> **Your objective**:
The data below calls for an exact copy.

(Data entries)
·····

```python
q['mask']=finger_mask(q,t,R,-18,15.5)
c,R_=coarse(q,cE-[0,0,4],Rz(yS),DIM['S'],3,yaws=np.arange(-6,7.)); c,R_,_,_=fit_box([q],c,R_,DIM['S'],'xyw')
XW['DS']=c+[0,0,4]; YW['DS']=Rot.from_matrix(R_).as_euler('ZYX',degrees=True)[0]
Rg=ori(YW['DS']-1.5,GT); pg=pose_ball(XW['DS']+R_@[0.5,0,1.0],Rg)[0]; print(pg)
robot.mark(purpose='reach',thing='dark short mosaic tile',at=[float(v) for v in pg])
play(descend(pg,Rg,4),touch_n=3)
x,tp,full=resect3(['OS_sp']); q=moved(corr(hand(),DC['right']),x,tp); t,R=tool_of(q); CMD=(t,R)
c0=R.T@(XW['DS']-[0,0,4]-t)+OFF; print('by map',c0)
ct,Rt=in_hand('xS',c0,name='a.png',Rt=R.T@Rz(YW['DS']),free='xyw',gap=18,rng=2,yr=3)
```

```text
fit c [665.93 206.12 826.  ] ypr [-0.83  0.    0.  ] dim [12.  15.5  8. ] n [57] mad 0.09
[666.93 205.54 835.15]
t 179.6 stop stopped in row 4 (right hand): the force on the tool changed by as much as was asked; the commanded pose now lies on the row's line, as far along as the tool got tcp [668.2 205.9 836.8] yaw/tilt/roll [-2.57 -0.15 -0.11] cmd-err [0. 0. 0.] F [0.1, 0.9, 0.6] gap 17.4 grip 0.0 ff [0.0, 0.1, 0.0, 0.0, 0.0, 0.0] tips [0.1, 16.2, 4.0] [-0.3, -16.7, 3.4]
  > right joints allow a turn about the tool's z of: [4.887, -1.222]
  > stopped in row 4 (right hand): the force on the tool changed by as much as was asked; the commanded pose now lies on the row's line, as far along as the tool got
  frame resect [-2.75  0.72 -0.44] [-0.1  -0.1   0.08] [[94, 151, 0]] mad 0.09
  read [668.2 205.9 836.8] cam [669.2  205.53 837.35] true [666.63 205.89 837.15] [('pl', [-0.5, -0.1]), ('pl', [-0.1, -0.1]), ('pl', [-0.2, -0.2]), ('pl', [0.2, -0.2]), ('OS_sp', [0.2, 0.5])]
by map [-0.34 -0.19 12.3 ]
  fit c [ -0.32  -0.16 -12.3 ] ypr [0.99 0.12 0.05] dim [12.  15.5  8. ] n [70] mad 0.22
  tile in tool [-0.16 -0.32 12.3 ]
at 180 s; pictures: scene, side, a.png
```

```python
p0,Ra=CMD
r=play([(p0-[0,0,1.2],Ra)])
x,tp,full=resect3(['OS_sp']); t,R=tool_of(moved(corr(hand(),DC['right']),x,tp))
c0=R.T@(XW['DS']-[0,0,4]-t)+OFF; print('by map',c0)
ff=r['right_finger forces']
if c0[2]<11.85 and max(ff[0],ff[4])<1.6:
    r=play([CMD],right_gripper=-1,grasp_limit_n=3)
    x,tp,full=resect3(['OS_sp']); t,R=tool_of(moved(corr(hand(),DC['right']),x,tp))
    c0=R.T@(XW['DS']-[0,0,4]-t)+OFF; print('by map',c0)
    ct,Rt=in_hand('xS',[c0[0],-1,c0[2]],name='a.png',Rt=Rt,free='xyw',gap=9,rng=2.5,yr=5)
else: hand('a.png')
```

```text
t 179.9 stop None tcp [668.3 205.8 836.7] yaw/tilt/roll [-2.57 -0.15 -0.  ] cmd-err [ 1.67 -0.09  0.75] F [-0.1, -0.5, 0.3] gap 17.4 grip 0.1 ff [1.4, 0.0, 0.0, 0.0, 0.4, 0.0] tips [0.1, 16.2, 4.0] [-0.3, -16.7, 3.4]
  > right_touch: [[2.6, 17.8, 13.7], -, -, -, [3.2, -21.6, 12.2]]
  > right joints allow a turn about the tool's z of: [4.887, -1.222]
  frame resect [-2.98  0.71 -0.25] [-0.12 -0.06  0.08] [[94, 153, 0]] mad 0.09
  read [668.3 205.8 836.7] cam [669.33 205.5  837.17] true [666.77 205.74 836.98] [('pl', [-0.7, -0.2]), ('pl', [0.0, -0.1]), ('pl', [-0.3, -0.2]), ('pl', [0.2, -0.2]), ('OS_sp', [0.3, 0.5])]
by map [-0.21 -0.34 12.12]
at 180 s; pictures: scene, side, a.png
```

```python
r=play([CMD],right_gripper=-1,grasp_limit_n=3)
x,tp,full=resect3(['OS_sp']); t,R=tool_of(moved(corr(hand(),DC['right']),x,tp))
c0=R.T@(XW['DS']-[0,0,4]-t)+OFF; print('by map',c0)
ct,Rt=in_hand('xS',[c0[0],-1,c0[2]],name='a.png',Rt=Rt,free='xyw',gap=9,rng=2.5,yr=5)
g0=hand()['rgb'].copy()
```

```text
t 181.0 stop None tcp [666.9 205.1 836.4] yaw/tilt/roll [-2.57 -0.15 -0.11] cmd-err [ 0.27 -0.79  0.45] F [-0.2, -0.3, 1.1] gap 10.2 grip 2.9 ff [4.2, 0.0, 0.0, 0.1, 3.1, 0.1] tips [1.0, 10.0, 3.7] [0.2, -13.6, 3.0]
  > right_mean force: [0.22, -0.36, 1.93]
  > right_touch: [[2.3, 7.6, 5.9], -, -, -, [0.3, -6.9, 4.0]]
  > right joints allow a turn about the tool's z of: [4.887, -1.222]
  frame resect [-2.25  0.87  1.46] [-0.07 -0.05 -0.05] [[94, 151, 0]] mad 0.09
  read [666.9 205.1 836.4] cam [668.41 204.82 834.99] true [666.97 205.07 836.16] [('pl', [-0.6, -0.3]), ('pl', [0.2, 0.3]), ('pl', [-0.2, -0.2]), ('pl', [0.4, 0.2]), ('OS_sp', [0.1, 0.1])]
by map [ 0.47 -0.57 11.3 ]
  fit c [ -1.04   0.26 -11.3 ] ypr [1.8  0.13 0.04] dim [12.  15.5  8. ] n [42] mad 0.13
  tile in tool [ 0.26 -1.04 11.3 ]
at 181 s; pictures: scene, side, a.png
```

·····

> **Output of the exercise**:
```python
q['mask']=finger_mask(q,t,R,-18,15.5)
c,R_=coarse(q,cE-[0,0,4],Rz(yS),DIM['S'],3,yaws=np.arange(-6,7.)); c,R_,_,_=fit_box([q],c,R_,DIM['S'],'xyw')
XW['DS']=c+[0,0,4]; YW['DS']=Rot.from_matrix(R_).as_euler('ZYX',degrees=True)[0]
Rg=ori(YW['DS']-1.5,GT); pg=pose_ball(XW['DS']+R_@[0.5,0,1.0],Rg)[0]; print(pg)
robot.mark(purpose='reach',thing='dark short mosaic tile',at=[float(v) for v in pg])
play(descend(pg,Rg,4),touch_n=3)
x,tp,full=resect3(['OS_sp']); q=moved(corr(hand(),DC['right']),x,tp); t,R=tool_of(q); CMD=(t,R)
c0=R.T@(XW['DS']-[0,0,4]-t)+OFF; print('by map',c0)
ct,Rt=in_hand('xS',c0,name='a.png',Rt=R.T@Rz(YW['DS']),free='xyw',gap=18,rng=2,yr=3)
```

```text
fit c [665.93 206.12 826.  ] ypr [-0.83  0.    0.  ] dim [12.  15.5  8. ] n [57] mad 0.09
[666.93 205.54 835.15]
t 179.6 stop stopped in row 4 (right hand): the force on the tool changed by as much as was asked; the commanded pose now lies on the row's line, as far along as the tool got tcp [668.2 205.9 836.8] yaw/tilt/roll [-2.57 -0.15 -0.11] cmd-err [0. 0. 0.] F [0.1, 0.9, 0.6] gap 17.4 grip 0.0 ff [0.0, 0.1, 0.0, 0.0, 0.0, 0.0] tips [0.1, 16.2, 4.0] [-0.3, -16.7, 3.4]
  > right joints allow a turn about the tool's z of: [4.887, -1.222]
  > stopped in row 4 (right hand): the force on the tool changed by as much as was asked; the commanded pose now lies on the row's line, as far along as the tool got
  frame resect [-2.75  0.72 -0.44] [-0.1  -0.1   0.08] [[94, 151, 0]] mad 0.09
  read [668.2 205.9 836.8] cam [669.2  205.53 837.35] true [666.63 205.89 837.15] [('pl', [-0.5, -0.1]), ('pl', [-0.1, -0.1]), ('pl', [-0.2, -0.2]), ('pl', [0.2, -0.2]), ('OS_sp', [0.2, 0.5])]
by map [-0.34 -0.19 12.3 ]
  fit c [ -0.32  -0.16 -12.3 ] ypr [0.99 0.12 0.05] dim [12.  15.5  8. ] n [70] mad 0.22
  tile in tool [-0.16 -0.32 12.3 ]
at 180 s; pictures: scene, side, a.png
```

```python
p0,Ra=CMD
r=play([(p0-[0,0,1.2],Ra)])
x,tp,full=resect3(['OS_sp']); t,R=tool_of(moved(corr(hand(),DC['right']),x,tp))
c0=R.T@(XW['DS']-[0,0,4]-t)+OFF; print('by map',c0)
ff=r['right_finger forces']
if c0[2]<11.85 and max(ff[0],ff[4])<1.6:
    r=play([CMD],right_gripper=-1,grasp_limit_n=3)
    x,tp,full=resect3(['OS_sp']); t,R=tool_of(moved(corr(hand(),DC['right']),x,tp))
    c0=R.T@(XW['DS']-[0,0,4]-t)+OFF; print('by map',c0)
    ct,Rt=in_hand('xS',[c0[0],-1,c0[2]],name='a.png',Rt=Rt,free='xyw',gap=9,rng=2.5,yr=5)
else: hand('a.png')
```

```text
t 179.9 stop None tcp [668.3 205.8 836.7] yaw/tilt/roll [-2.57 -0.15 -0.  ] cmd-err [ 1.67 -0.09  0.75] F [-0.1, -0.5, 0.3] gap 17.4 grip 0.1 ff [1.4, 0.0, 0.0, 0.0, 0.4, 0.0] tips [0.1, 16.2, 4.0] [-0.3, -16.7, 3.4]
  > right_touch: [[2.6, 17.8, 13.7], -, -, -, [3.2, -21.6, 12.2]]
  > right joints allow a turn about the tool's z of: [4.887, -1.222]
  frame resect [-2.98  0.71 -0.25] [-0.12 -0.06  0.08] [[94, 153, 0]] mad 0.09
  read [668.3 205.8 836.7] cam [669.33 205.5  837.17] true [666.77 205.74 836.98] [('pl', [-0.7, -0.2]), ('pl', [0.0, -0.1]), ('pl', [-0.3, -0.2]), ('pl', [0.2, -0.2]), ('OS_sp', [0.3, 0.5])]
by map [-0.21 -0.34 12.12]
at 180 s; pictures: scene, side, a.png
```

```python
r=play([CMD],right_gripper=-1,grasp_limit_n=3)
x,tp,full=resect3(['OS_sp']); t,R=tool_of(moved(corr(hand(),DC['right']),x,tp))
c0=R.T@(XW['DS']-[0,0,4]-t)+OFF; print('by map',c0)
ct,Rt=in_hand('xS',[c0[0],-1,c0[2]],name='a.png',Rt=Rt,free='xyw',gap=9,rng=2.5,yr=5)
g0=hand()['rgb'].copy()
```

```text
t 181.0 stop None tcp [666.9 205.1 836.4] yaw/tilt/roll [-2.57 -0.15 -0.11] cmd-err [ 0.27 -0.79  0.45] F [-0.2, -0.3, 1.1] gap 10.2 grip 2.9 ff [4.2, 0.0, 0.0, 0.1, 3.1, 0.1] tips [1.0, 10.0, 3.7] [0.2, -13.6, 3.0]
  > right_mean force: [0.22, -0.36, 1.93]
  > right_touch: [[2.3, 7.6, 5.9], -, -, -, [0.3, -6.9, 4.0]]
  > right joints allow a turn about the tool's z of: [4.887, -1.222]
  frame resect [-2.25  0.87  1.46] [-0.07 -0.05 -0.05] [[94, 151, 0]] mad 0.09
  read [666.9 205.1 836.4] cam [668.41 204.82 834.99] true [666.97 205.07 836.16] [('pl', [-0.6, -0.3]), ('pl', [0.2, 0.3]), ('pl', [-0.2, -0.2]), ('pl', [0.4, 0.2]), ('OS_sp', [0.1, 0.1])]
by map [ 0.47 -0.57 11.3 ]
  fit c [ -1.04   0.26 -11.3 ] ypr [1.8  0.13 0.04] dim [12.  15.5  8. ] n [42] mad 0.13
  tile in tool [ 0.26 -1.04 11.3 ]
at 181 s; pictures: scene, side, a.png
```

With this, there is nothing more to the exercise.